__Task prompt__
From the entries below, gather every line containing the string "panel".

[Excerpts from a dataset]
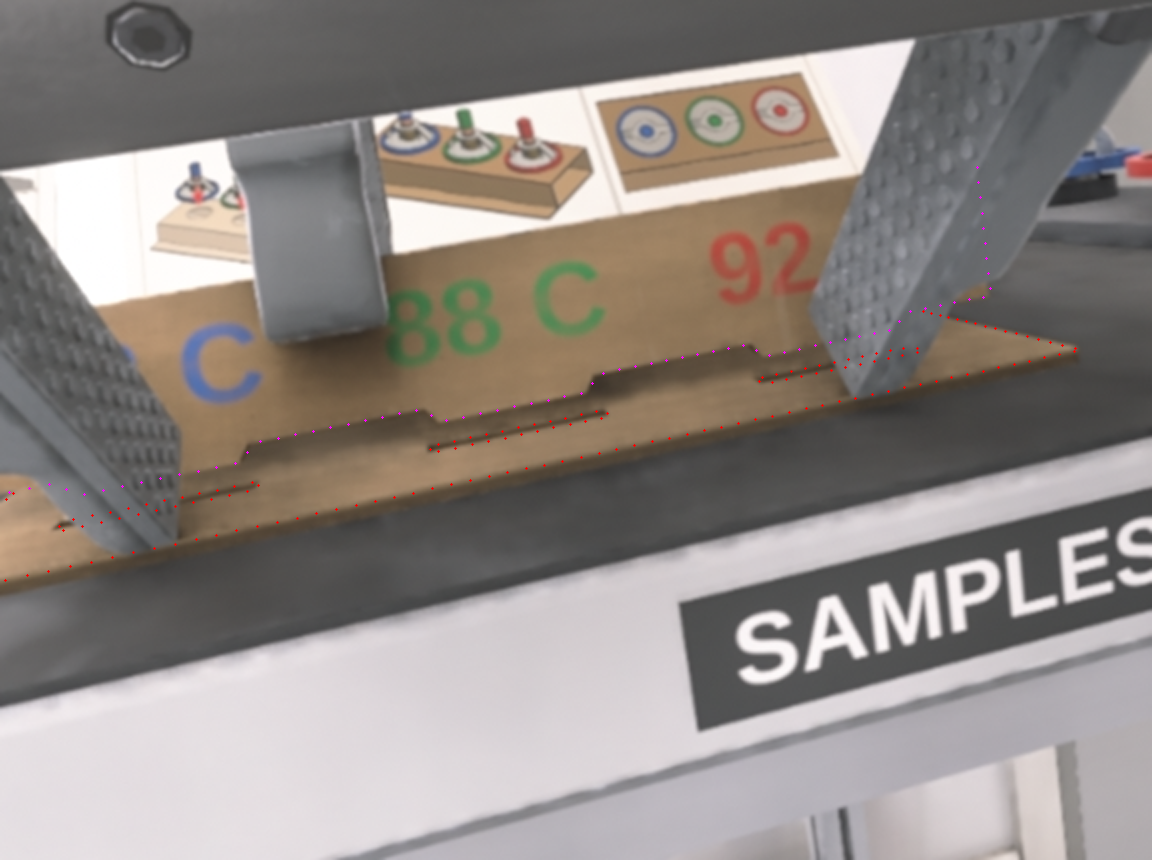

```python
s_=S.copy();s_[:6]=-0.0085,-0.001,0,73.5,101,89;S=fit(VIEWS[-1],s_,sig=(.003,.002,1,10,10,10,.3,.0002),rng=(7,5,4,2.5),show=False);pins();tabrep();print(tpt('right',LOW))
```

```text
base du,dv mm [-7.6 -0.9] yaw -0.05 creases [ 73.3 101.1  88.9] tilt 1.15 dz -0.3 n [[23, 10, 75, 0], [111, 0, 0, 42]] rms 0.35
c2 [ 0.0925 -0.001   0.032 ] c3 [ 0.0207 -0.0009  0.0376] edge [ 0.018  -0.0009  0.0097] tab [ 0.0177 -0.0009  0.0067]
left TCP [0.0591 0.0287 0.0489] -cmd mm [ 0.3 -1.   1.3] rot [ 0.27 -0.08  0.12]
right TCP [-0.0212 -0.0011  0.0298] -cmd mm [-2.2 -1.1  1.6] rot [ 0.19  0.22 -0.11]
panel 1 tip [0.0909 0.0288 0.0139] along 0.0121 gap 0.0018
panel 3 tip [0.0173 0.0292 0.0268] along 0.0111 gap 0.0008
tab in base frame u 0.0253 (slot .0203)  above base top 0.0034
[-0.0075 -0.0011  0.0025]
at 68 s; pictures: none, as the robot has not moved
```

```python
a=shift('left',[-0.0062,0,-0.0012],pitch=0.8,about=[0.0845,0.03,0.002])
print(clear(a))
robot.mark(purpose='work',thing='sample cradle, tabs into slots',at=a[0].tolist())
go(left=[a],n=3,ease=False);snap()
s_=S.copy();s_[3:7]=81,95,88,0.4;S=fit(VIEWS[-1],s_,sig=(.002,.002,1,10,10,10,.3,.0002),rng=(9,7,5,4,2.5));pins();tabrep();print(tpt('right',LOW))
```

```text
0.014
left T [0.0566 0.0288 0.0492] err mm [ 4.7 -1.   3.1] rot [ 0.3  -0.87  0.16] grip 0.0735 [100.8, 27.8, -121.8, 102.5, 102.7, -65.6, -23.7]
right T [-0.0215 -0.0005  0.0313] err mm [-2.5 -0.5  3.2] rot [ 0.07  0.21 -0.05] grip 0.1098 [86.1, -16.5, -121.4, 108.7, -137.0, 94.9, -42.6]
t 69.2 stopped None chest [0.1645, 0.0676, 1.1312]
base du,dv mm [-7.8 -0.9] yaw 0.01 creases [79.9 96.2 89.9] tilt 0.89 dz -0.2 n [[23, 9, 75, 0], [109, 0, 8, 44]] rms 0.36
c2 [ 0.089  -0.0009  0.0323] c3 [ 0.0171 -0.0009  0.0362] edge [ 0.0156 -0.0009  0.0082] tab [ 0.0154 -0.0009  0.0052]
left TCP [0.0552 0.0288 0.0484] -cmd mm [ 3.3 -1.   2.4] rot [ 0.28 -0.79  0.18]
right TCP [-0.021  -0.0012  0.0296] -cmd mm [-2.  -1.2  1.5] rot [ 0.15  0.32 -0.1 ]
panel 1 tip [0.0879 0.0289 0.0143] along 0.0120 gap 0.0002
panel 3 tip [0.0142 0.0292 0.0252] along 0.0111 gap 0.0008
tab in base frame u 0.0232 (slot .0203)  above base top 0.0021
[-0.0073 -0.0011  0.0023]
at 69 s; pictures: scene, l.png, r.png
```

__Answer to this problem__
panel 1 tip [0.0909 0.0288 0.0139] along 0.0121 gap 0.0018
panel 3 tip [0.0173 0.0292 0.0268] along 0.0111 gap 0.0008
panel 1 tip [0.0879 0.0289 0.0143] along 0.0120 gap 0.0002
panel 3 tip [0.0142 0.0292 0.0252] along 0.0111 gap 0.0008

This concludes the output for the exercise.